Productivity growth in the United States and other industrialized nations has been slowing for a half century and hit a wall in the mid-2000s. Considering that productivity is a central determinant of economic growth, economists have devoted considerable attention to figuring out what’s wrong. Some argue that we may be measuring productivity wrong, others that we’ve hit a lull before a surge of innovations, while still others think that the most impactful advances have already been made.

But according to MIT’s Daron Acemoglu and David Autor and Chicago Booth’s Christina Patterson, the real problem is uneven innovation between industries that creates bottlenecks.

They point to batteries as an example. Rechargeable batteries have been powering mobile electronic devices since the 1970s, and advances in battery technology led to the first commercially successful hybrid car, the Toyota Prius, in 1997. But despite advances in engine software and safety sensor technology, cars couldn’t run on electricity alone because, for years, batteries couldn’t store enough energy to power all-electric vehicles. Batteries turned into a bottleneck that held back the auto industry for more than a decade.

Acemoglu, Autor, and Patterson argue that every breakthrough in a given industry requires simultaneous innovation by both the end producer and all of its suppliers. If two components of a product incorporate new technology but a third supplier does not, the end product can’t incorporate any of the advances, the researchers write. That lopsided innovation causes uneven growth that can stunt economic expansion.

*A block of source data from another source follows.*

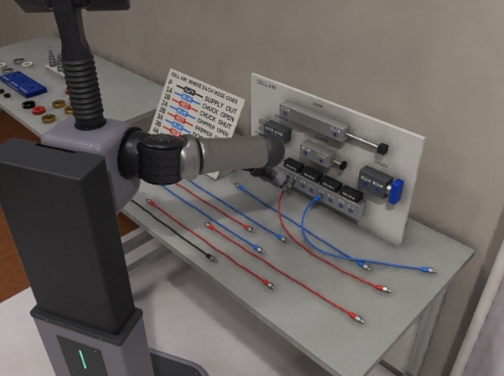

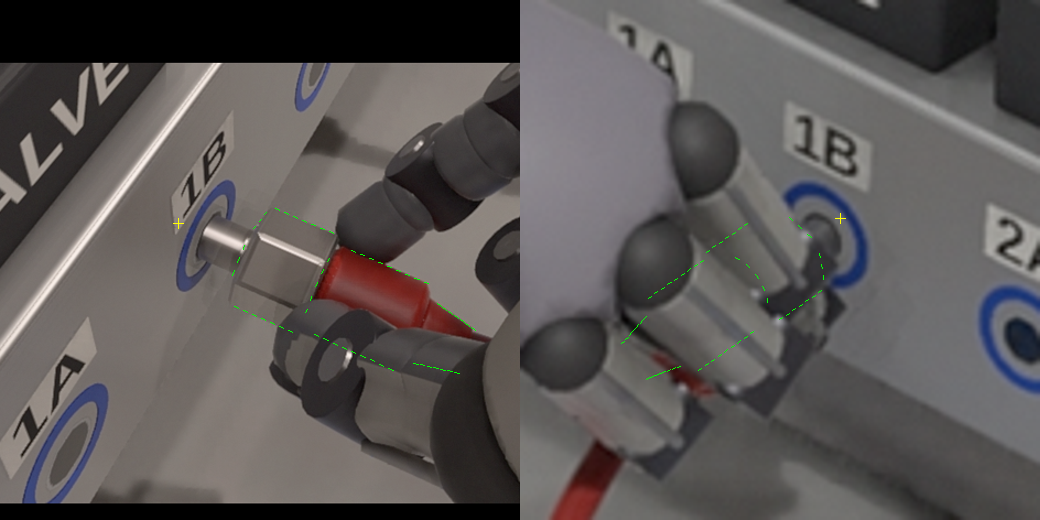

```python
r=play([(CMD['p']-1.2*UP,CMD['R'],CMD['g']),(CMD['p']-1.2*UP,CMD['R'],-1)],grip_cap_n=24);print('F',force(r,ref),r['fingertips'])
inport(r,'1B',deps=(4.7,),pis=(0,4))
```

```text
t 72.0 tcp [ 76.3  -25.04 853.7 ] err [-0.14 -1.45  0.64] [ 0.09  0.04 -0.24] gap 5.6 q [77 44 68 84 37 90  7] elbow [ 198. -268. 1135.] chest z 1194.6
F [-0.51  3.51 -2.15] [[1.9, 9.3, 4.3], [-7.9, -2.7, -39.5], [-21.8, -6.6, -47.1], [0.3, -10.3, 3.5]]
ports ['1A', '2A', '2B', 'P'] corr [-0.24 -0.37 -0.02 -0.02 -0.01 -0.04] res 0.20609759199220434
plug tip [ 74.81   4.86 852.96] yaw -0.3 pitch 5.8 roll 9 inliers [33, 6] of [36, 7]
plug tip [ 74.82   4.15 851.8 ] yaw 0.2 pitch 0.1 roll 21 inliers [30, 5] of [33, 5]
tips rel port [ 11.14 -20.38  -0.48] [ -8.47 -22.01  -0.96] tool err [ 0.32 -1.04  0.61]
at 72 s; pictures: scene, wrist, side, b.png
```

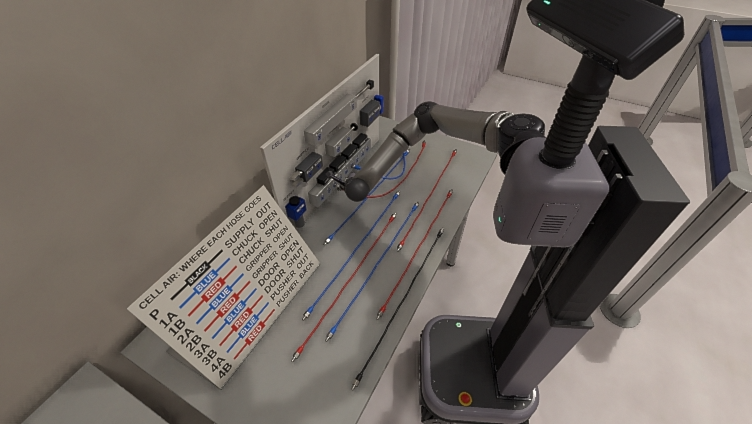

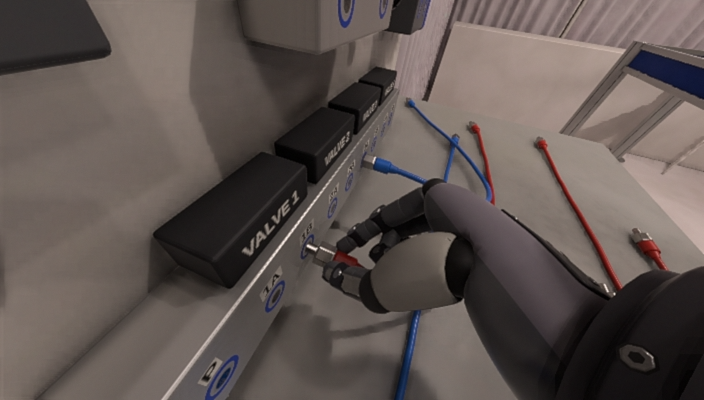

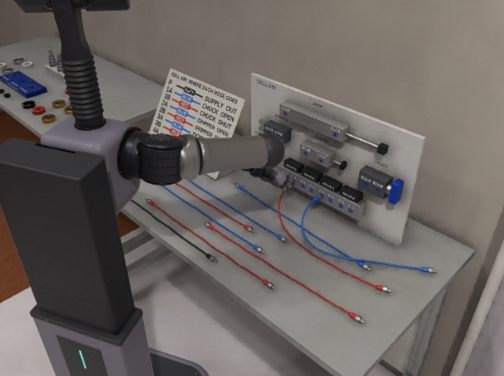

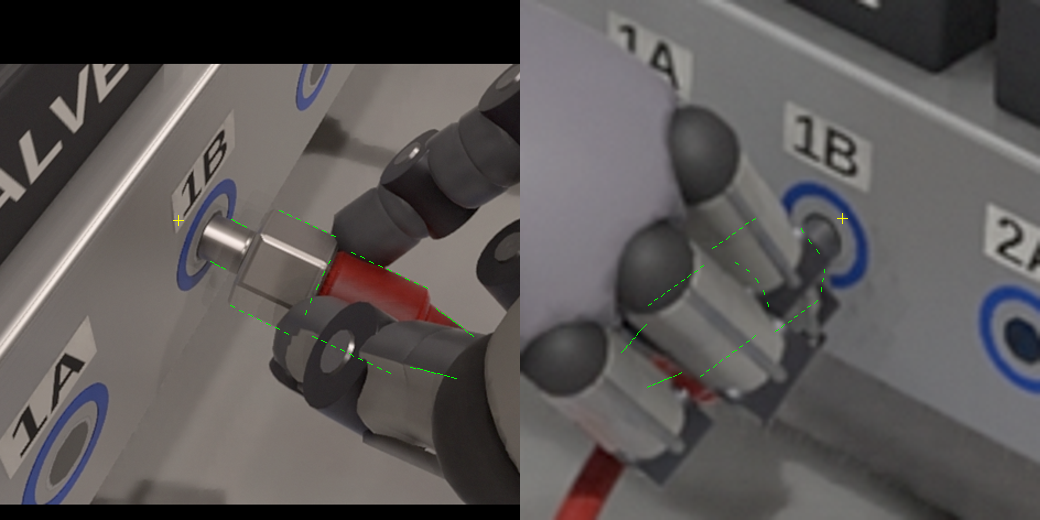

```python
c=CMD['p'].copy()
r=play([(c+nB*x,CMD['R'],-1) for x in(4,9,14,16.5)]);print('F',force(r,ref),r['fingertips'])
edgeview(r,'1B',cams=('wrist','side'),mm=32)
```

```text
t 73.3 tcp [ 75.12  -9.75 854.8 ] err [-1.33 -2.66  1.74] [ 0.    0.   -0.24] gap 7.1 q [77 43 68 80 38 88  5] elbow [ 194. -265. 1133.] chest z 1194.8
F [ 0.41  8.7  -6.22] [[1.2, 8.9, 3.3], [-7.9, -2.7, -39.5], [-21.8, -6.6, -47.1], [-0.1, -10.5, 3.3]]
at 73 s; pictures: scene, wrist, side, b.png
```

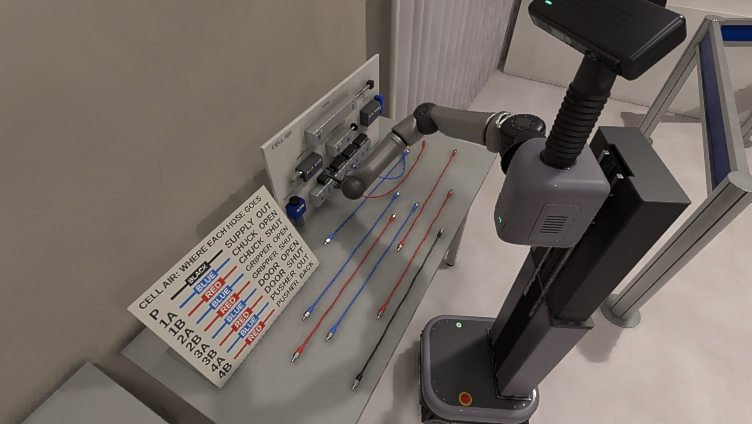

The researchers built a model to estimate how much of an industry’s productivity is determined by the growth of its suppliers. They focused on total factor productivity, a measure of how many more goods and services are produced with the same resources, accounting for increases in capital, labor, and other materials. Using industry-level data from 1958 to 2011 covering 462 manufacturing industries, as well as corresponding annual data for 42 nonmanufacturing industries between 1987 and 2011, and US Bureau of Economic Analysis data, the model calculated how much each industry produced and spent on components. The researchers also analyzed corresponding patent data.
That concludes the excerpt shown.